İDOB baş dansçılarından Batur Büklü, provaların güzel geçtiğini anlatarak, “3 senedir sahnelediğimiz bir eser, hepimiz çok tecrübeliyiz. Ben de kişisel olarak yaklaşık 100-110’dan fazla ‘Fındıkkıran’ temsili yaptım. Bunların yarısından çoğunda Prens karakterini oynadım. Bu sene de aynı hissi, heyecanı tekrar seyirciye yansıtmak için sabırsızlıkla bekliyoruz.” değerlendirmesinde bulundu.
“Fındıkkıran” eserinin izlenmesinin de sahnelenmesinin de çok keyifli olduğundan bahseden Büklü, şöyle devam etti:
“Sahnede olmak kadar seyirci de izlerken keyif alacaktır. Bu dönemde bunu sahnelemek çok keyif verici. Sanki bütün dünyayla aynı duyguları, aynı anda yaşıyormuşsunuz gibi bir his uyandırıyor dansçıda. Fındıkkıran, Clara’nın rüyasında Prens’e dönüşüyor. O Prens’i de ben canlandırıyorum.”
Büklü, eserin geleneksel olarak her yıl sahneye konulmasına ilişkin ise “Umarım daha uzunca seneler, her aralık ayında bunu devam ettiririz. Bu da geleneklerimizden biri olarak bize yerleşir diye umut ediyorum.” dedi.
“Zorlu ama bir yandan da çok keyifli”
İDOB baş dansçılarından Büşra Ay, her aralık ayında “Fındıkkıran”ın çalışmaları başladığında herkeste bir heyecan olduğunu belirterek, “Üçüncü sezonda buluşmanın heyecanıyla çalışıyoruz.
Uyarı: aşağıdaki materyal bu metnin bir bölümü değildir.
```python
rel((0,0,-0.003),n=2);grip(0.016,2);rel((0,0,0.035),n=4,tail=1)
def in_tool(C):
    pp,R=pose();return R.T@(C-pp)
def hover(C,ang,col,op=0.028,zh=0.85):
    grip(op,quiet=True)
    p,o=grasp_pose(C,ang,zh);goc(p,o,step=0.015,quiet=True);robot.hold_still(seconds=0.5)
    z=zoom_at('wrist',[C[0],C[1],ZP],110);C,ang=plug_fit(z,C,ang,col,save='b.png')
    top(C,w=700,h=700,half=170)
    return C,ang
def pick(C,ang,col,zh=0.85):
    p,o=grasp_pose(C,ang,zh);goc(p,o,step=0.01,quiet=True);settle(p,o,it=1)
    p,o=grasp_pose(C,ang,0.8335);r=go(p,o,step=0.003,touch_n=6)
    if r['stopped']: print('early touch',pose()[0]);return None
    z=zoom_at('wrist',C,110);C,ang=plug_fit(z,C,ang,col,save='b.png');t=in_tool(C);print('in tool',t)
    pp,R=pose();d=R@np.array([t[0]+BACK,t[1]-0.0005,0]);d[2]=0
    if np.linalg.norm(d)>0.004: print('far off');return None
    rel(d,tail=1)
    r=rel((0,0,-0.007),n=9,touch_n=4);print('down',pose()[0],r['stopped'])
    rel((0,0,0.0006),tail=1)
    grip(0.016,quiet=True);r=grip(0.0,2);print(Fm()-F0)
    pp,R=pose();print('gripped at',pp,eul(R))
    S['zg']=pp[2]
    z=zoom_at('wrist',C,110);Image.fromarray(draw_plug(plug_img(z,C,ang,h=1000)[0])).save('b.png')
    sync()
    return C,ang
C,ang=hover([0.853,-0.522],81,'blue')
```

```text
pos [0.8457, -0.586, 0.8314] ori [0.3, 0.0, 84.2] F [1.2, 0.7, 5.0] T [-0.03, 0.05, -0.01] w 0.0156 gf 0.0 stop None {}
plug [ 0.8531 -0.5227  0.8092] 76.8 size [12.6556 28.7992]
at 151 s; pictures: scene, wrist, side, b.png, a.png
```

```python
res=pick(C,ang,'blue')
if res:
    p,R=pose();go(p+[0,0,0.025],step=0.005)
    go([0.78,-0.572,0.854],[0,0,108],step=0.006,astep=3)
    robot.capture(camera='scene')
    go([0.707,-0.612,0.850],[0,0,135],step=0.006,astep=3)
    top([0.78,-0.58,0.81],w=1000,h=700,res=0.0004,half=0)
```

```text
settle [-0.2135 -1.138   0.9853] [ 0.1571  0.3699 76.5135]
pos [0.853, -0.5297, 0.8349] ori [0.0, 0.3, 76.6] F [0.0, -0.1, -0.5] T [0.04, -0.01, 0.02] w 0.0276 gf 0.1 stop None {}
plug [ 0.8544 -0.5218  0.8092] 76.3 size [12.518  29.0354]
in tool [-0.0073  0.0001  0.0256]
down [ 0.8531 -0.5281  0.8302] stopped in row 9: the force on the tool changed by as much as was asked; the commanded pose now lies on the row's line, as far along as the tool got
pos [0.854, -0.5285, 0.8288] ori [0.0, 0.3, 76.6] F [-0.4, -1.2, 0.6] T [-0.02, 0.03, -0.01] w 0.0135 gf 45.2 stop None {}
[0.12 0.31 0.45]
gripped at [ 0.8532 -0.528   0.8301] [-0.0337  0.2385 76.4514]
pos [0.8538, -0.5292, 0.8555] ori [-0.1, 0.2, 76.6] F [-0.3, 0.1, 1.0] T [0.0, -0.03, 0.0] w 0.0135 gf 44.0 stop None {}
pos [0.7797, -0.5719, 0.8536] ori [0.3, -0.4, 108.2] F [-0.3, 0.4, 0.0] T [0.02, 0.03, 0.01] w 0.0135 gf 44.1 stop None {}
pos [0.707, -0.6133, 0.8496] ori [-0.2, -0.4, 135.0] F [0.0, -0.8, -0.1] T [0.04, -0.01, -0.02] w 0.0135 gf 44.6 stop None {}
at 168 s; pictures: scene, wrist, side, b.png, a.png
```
Ben eserde Clara, aynı zamanda Şeker Perisi rolündeyim. İki farklı rol. Clara zaten küçük bir kız çocuğu ve yılbaşı temalı bir hikayemiz var.” bilgisini paylaştı.
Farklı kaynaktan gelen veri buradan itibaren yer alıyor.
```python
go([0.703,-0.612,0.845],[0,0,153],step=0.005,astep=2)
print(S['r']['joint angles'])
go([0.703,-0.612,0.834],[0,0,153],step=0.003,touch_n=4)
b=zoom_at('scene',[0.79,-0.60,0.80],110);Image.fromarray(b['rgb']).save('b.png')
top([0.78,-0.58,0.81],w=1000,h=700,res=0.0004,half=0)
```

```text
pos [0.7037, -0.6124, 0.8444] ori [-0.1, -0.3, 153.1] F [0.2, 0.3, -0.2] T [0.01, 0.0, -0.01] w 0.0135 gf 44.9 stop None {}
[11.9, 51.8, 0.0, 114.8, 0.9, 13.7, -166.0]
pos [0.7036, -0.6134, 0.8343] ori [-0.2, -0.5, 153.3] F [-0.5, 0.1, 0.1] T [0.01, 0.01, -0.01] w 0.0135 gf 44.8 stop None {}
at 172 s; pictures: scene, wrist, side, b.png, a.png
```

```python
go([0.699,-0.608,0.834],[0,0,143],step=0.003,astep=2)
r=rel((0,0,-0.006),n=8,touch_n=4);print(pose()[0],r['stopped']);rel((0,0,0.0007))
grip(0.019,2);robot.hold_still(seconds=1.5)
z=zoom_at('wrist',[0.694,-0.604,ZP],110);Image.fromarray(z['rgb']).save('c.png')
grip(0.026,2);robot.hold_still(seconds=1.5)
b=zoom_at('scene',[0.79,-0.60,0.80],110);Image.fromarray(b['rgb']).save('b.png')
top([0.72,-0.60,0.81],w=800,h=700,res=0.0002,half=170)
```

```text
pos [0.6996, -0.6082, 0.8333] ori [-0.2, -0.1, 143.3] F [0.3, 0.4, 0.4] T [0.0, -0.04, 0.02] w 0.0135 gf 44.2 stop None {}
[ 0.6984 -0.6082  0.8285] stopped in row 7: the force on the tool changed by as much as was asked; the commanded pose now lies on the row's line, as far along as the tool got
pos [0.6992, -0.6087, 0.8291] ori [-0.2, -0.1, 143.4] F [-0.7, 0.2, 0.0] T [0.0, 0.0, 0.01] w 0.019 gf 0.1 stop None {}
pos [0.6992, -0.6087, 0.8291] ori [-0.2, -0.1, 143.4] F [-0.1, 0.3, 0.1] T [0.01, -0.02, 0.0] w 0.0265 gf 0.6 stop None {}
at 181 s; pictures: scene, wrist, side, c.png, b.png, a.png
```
Provaların yorucu ama bir yandan da çok keyifli geçtiğini söyleyen Ay, “Seyircinin karşısına en iyi şekilde çıkmak için uğraşıyoruz ve günlerce, haftalarca, hatta bazen aylarca prova yaptığımız oluyor. Bizim için en önemli olan şey sahnede o anda hem duyguyu geçirebilmek hem de teknik anlamda her şeyi düzgün bir şekilde yapabilmek. O yüzden aslında zorlu ama bir yandan da çok keyifli.” sözlerini sarf etti.
Dekor tasarımını Tayfun Çebi, kostüm tasarımını Sevtaç Demirer, ışık tasarımını Taner Aydın, video prodüksiyonunu Ahmet Şeren’in üstlendiği eser, 25, 29 ve 30 Aralık’ta izleyiciyle buluşacak.
“Fındıkkıran” balesi ayrıca 14, 15, 22, 24, 28 ve 29 Ocak 2026’da da sahnelenecek.